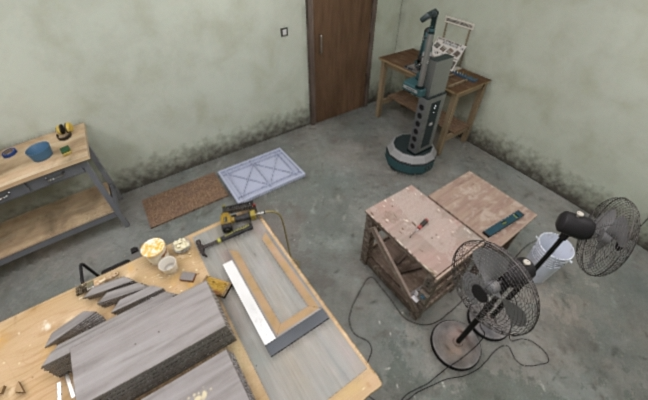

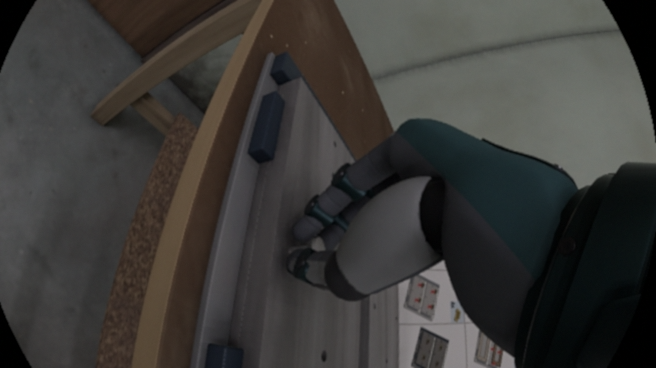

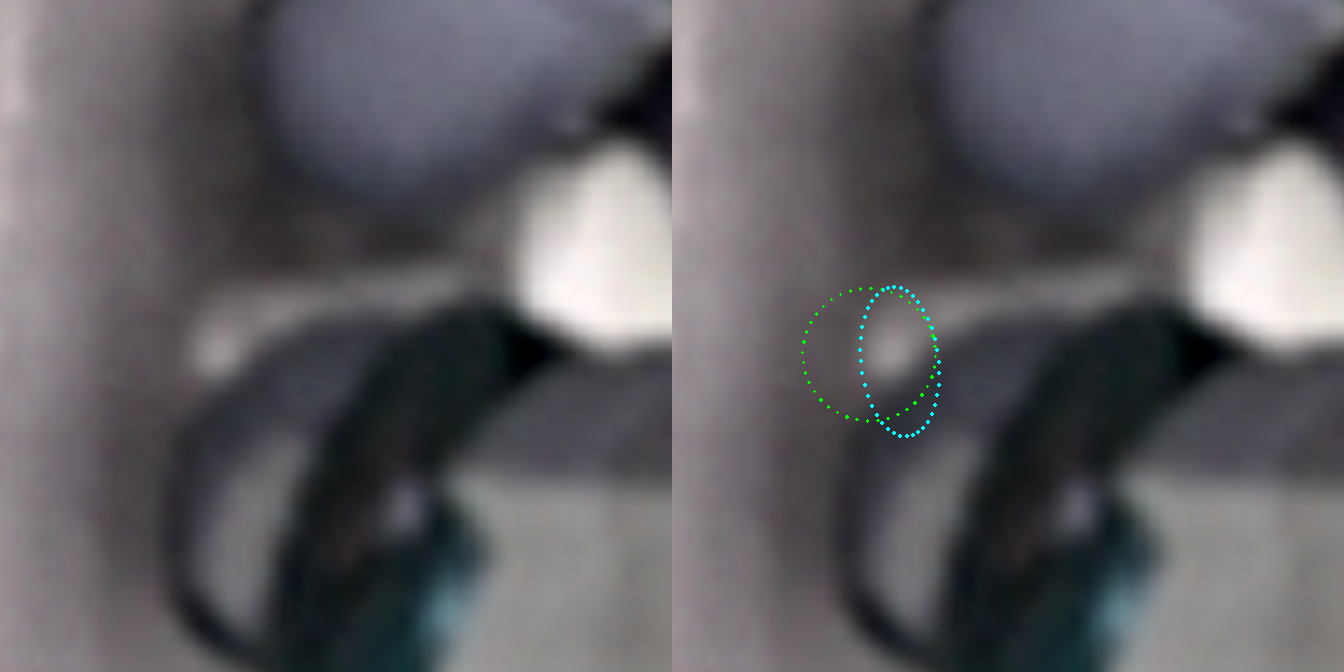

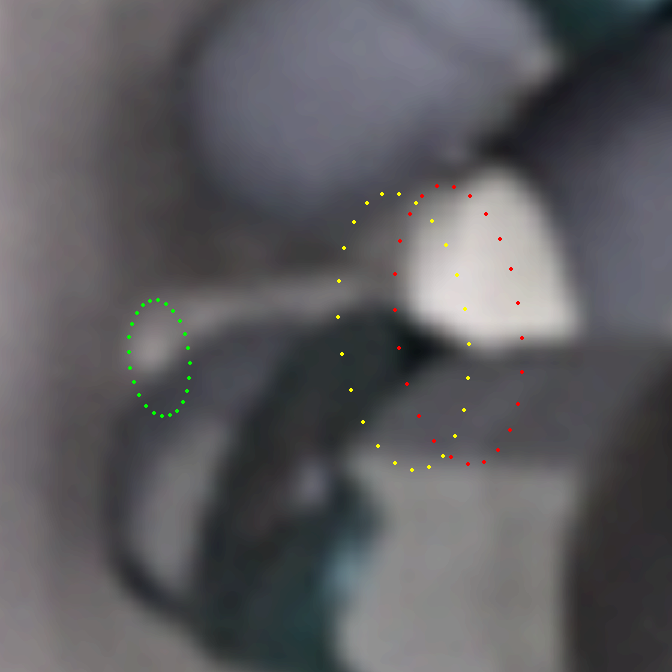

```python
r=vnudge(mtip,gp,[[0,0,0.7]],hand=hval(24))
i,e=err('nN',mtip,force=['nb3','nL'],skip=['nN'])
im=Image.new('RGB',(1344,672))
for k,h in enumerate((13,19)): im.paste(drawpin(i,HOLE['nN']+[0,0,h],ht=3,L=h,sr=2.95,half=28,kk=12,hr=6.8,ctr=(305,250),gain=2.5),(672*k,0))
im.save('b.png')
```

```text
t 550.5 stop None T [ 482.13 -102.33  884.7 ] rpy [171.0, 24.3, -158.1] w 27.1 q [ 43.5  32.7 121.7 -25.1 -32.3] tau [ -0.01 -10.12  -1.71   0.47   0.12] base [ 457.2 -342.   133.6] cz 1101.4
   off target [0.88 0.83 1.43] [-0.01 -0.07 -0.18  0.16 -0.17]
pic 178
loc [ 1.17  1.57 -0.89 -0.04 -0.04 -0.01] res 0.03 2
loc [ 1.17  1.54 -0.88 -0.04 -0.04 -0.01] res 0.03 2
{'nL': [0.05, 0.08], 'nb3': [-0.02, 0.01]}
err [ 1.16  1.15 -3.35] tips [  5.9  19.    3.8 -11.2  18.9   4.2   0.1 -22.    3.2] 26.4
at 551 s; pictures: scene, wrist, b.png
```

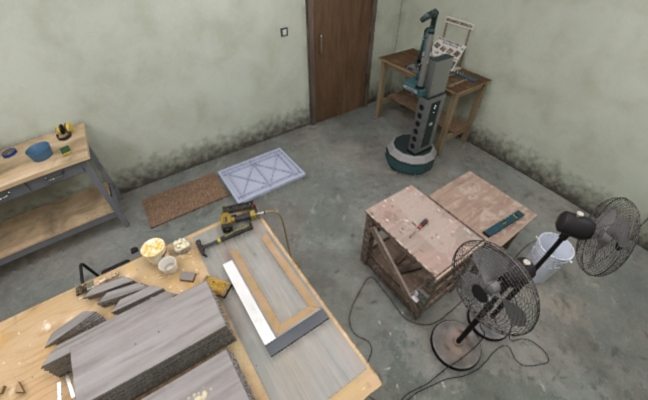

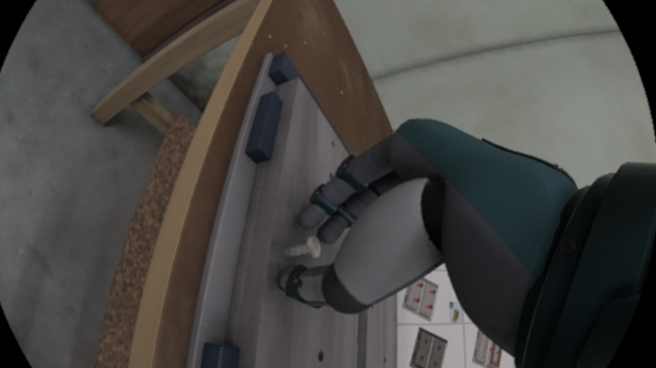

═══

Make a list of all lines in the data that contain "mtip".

r=vnudge(mtip,gp,[[0,0,0.7]],hand=hval(24))
i,e=err('nN',mtip,force=['nb3','nL'],skip=['nN'])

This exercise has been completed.